Inside Quantum Technology

Northwestern University Researchers Develop New Tool for Analyzing Large Quantum Superconducting Circuits

(HPC.Wire)
Northwestern University researchers have developed and tested a theoretical tool for analyzing large superconducting circuits. These circuits use superconducting quantum bits, or qubits, the smallest units of a quantum computer, to store information.
Circuit size is important since protection from detrimental noise tends to come at the cost of increased circuit complexity. Currently there are few tools that tackle the modeling of large circuits, making the Northwestern method an important contribution to the research community.
“Our framework is inspired by methods originally developed for the study of electrons in crystals and allows us to obtain quantitative predictions for circuits that were previously hard or impossible to access,” said Daniel Weiss, corresponding and first author of the paper. He is a fourth-year graduate student in the research group of Jens Koch, an expert in superconducting qubits.
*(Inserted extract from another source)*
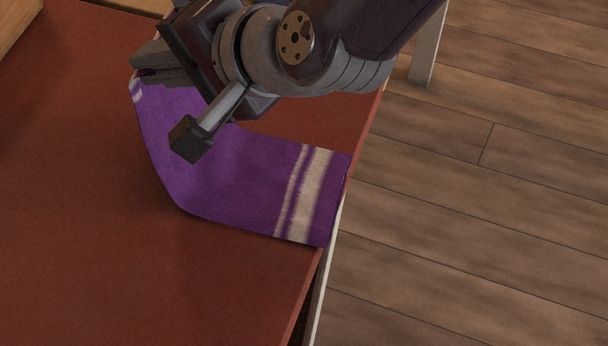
Koch, an associate professor of physics and astronomy in Weinberg College of Arts and Sciences, is a member of the Superconducting Quantum Materials and Systems Center (SQMS) and the Co-design Center for Quantum Advantage (C2QA). Both national centers were established last year by the U.S. Department of Energy (DOE). SQMS is focused on building and deploying a beyond-state-of-the-art quantum computer based on superconducting technologies. C2QA is building the fundamental tools necessary to create scalable, distributed and fault-tolerant quantum computer systems.
We are excited to contribute to the missions pursued by these two DOE centers and to add to Northwestern’s visibility in the field of quantum information science,” Koch said.
In their study, the Northwestern researchers illustrate the use of their theoretical tool by extracting from a protected circuit quantitative information that was unobtainable using standard techniques.